I think, here case is something different, because each submitted URB is of size 409600 bytes. Is it still possible that each TRB submitted is of size 4K only?

I am using usbtest/testusb under Linux to measure performance. I did some modification in zero gadget/usbtest to accept different bMaxburst/pattern etc for each supported EP.

On my EVB I do like this:
# insmod g_zero.ko buflen=409600 pattern=2 bulk_maxburst_in=15

I did some modification in usbtest too, to support pattern=2 (no check for data integrity)
# insmod usbtest.ko pattern=2
# ./testusb -a -c 1000 -t 2 -s 409600 -g 1

Just to notice that, same combination of host and device supports burst size of 16 on ISOC IN EP. With the following, I get 3Gbps end to end throughput.

@EVB:
# insmod g_zero.ko pattern=2 isoc_interval_in=1 isoc_mult_in=2 isoc_maxburst_in=15
@Host:
#./testusb -a -c 1000 -t 16 -g 10 -s 98304


What is the host OS and driver?
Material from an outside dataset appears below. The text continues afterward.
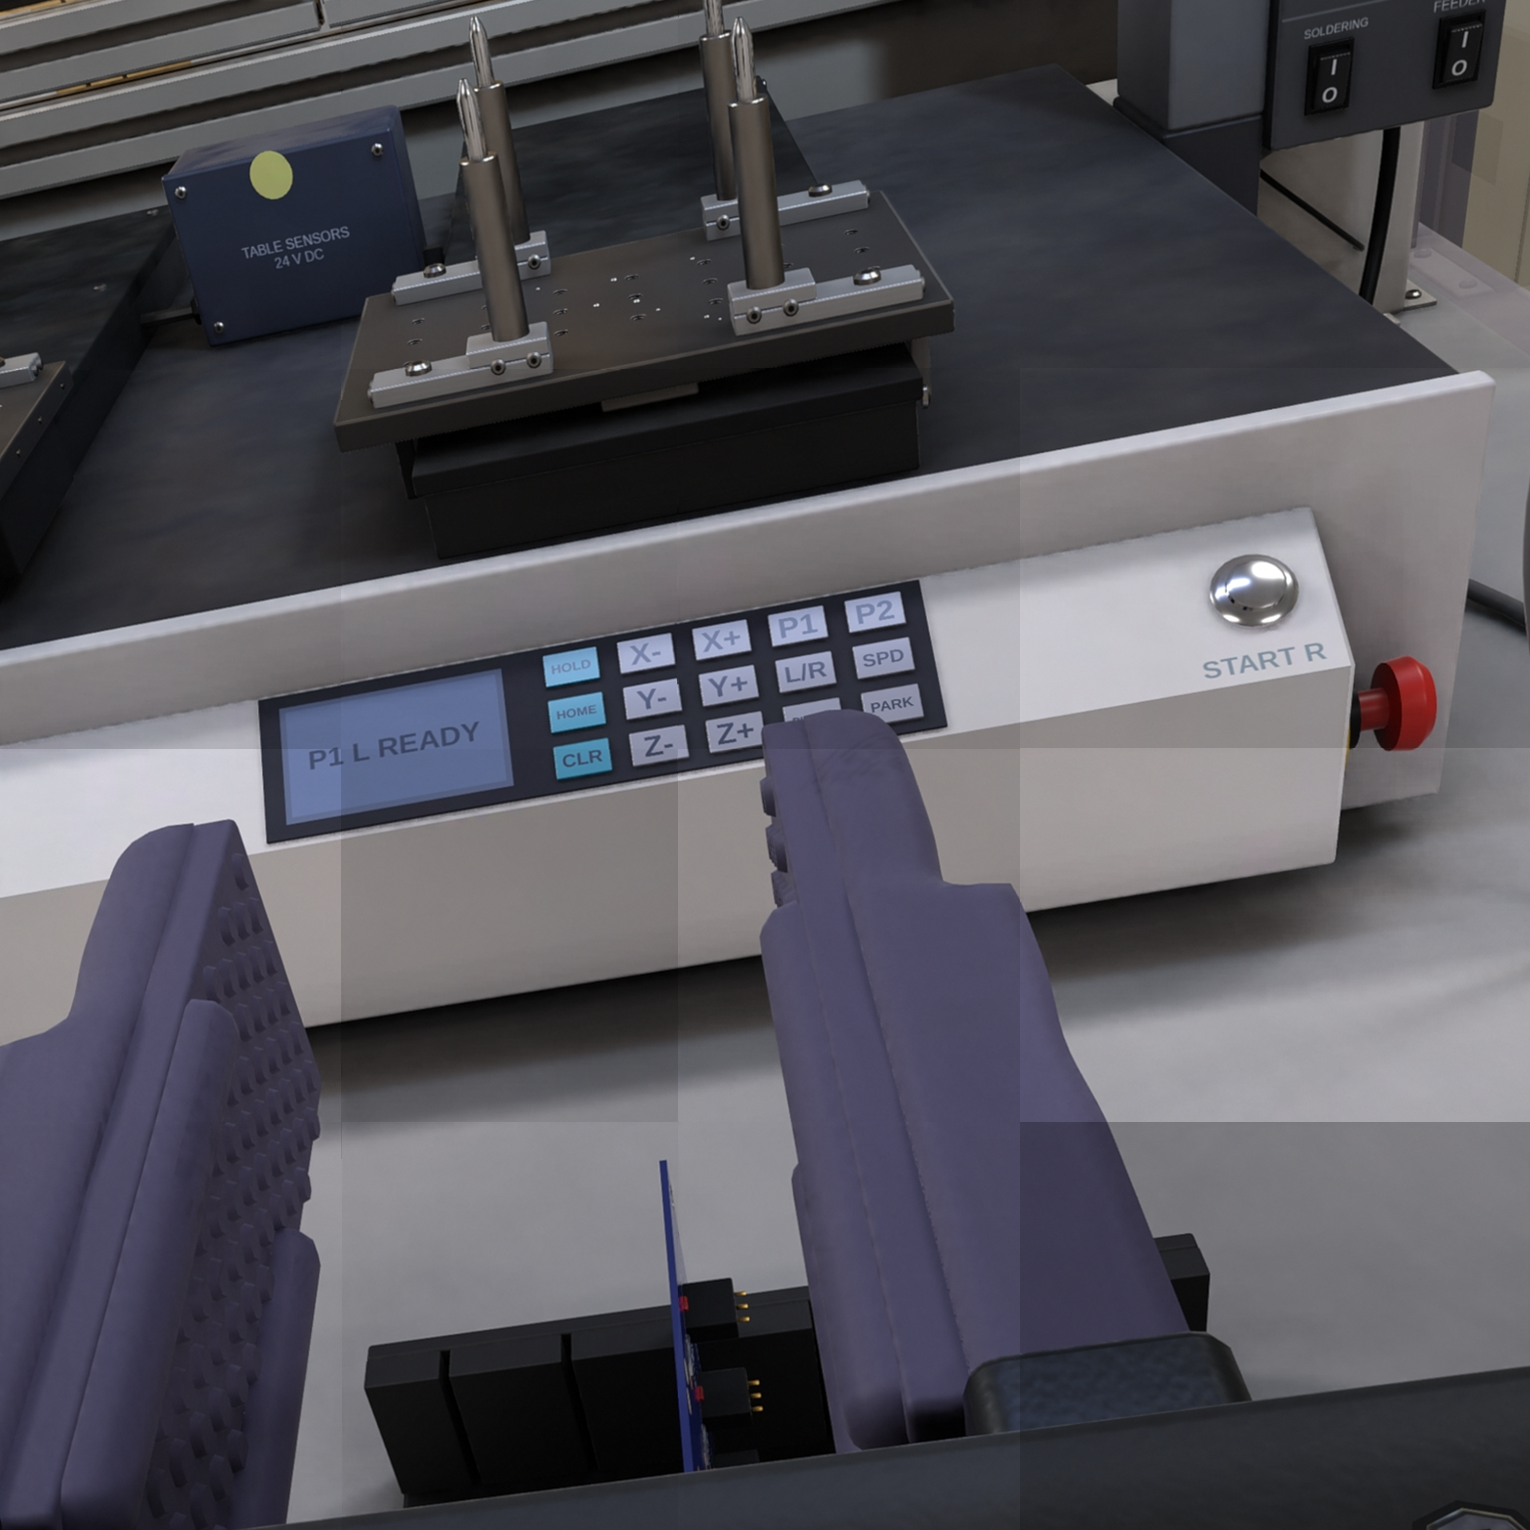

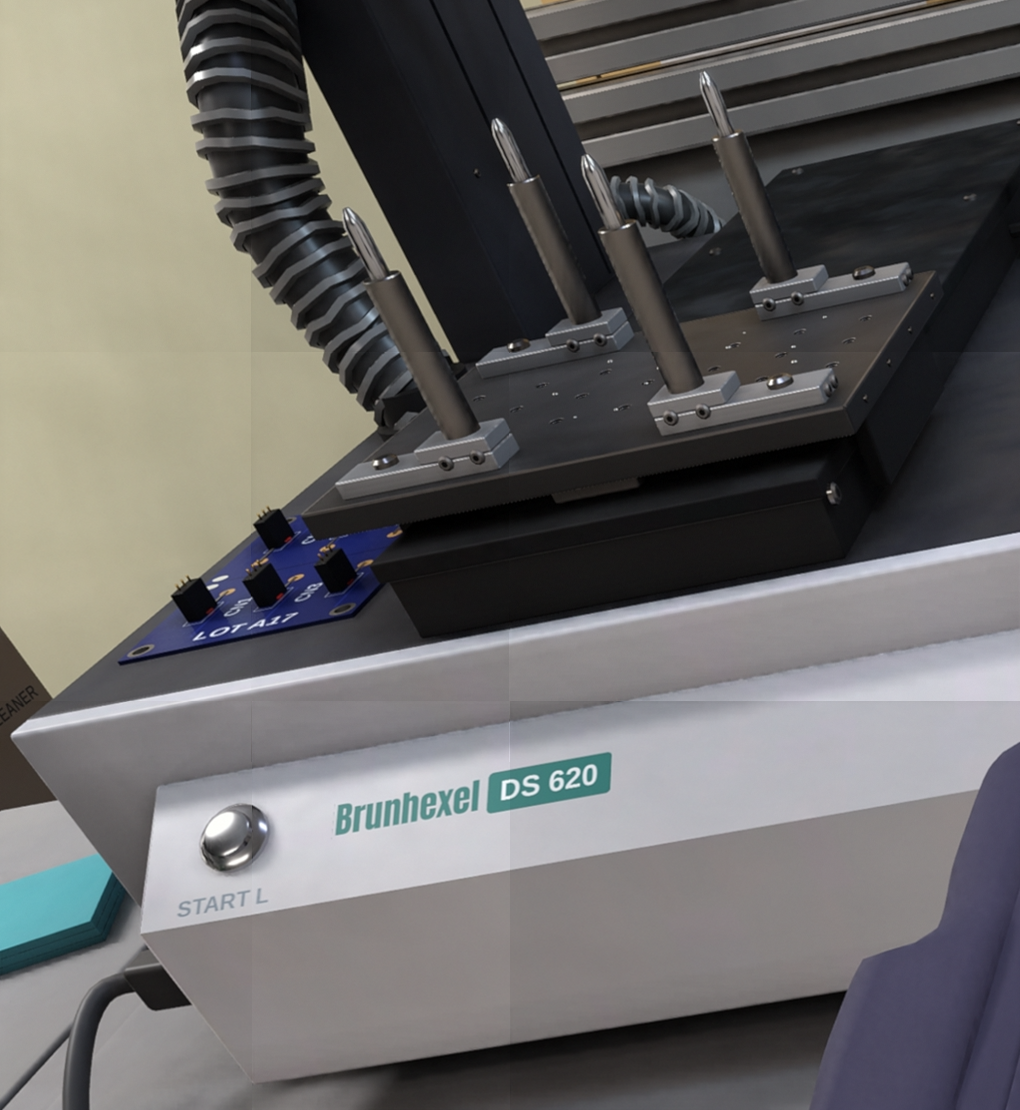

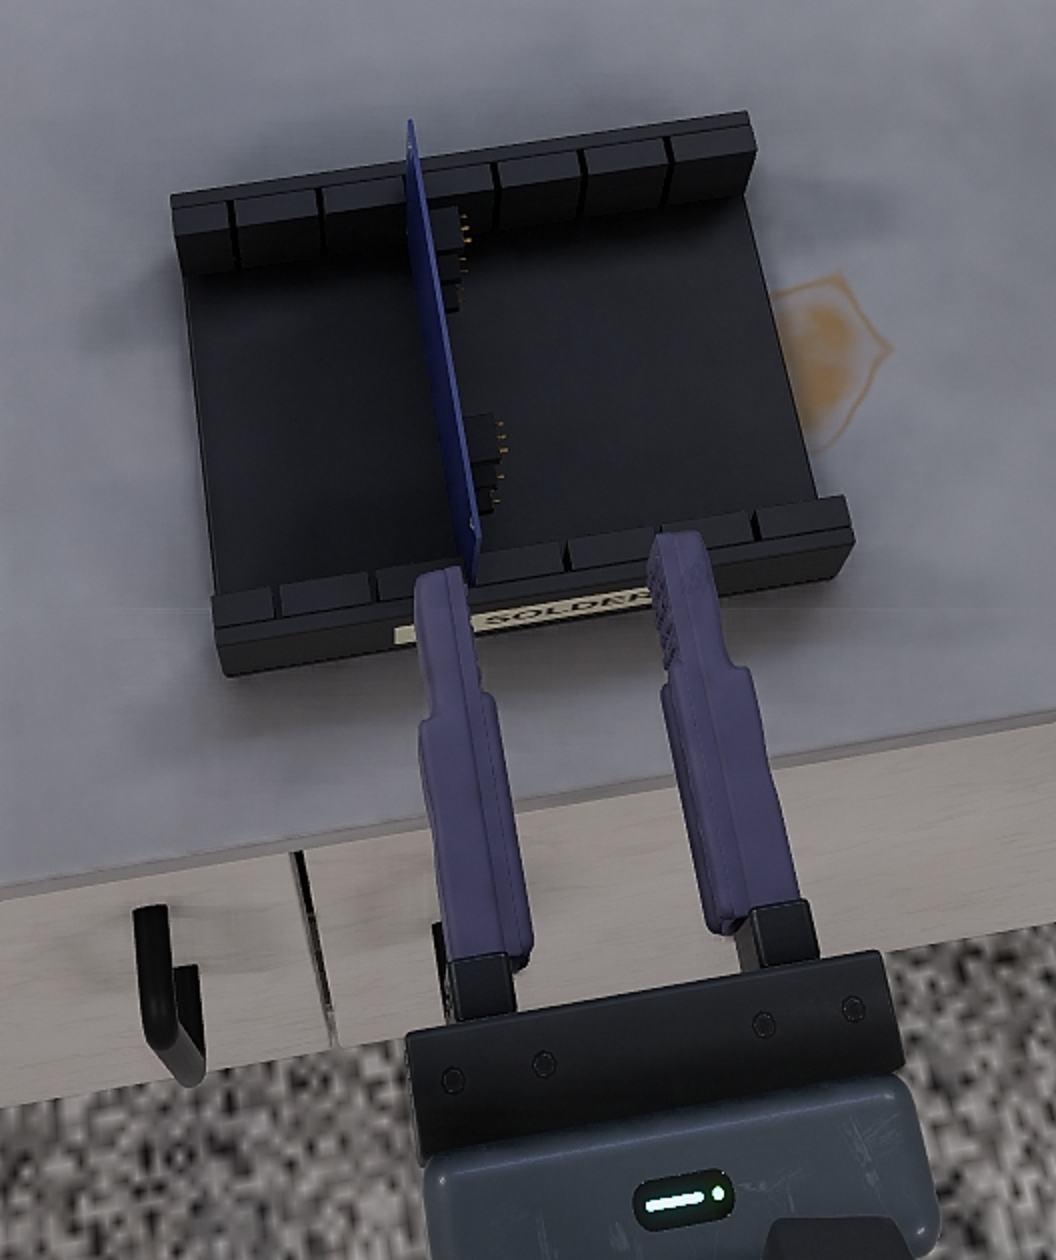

We have found that the Linux xHCI driver
does not perform very well compared to the MCCI xHCI driver under
Windows (which AFAIK is the xHCI driver you usually get when you buy a
NEC/Renesas host adapter). Did you get a Windows xHCI driver along with
your TUSB7340 adapter?


My host PC is:

PC with fedora 17 (kernel 3.5.4, Pentium(R) Dual Core E5400 @ 2.70 GHz, tusb7340evm connected at PCIe GEN2 port).

Yep, the Linux xHCI driver performance needs improvement.  That's next
on my todo list after I slog through my current bug list.

Hi Sarah,

Actually, I think I misspoke. I suspect it's actually the USB mass-storage
class driver, or the layers above it, that is responsible for the slowness.
The performance under Windows is comparable to Linux, until you
replace the standard USB mass-storage class driver with the one from
MCCI (in addition to their xHCI driver). And AFAIK you don't get that
driver when you buy a NEC/Renesas add-in card.

Which reminds me, I need to do a performance test under Windows
8, to see how it compares using its built-in USB 3.0 support.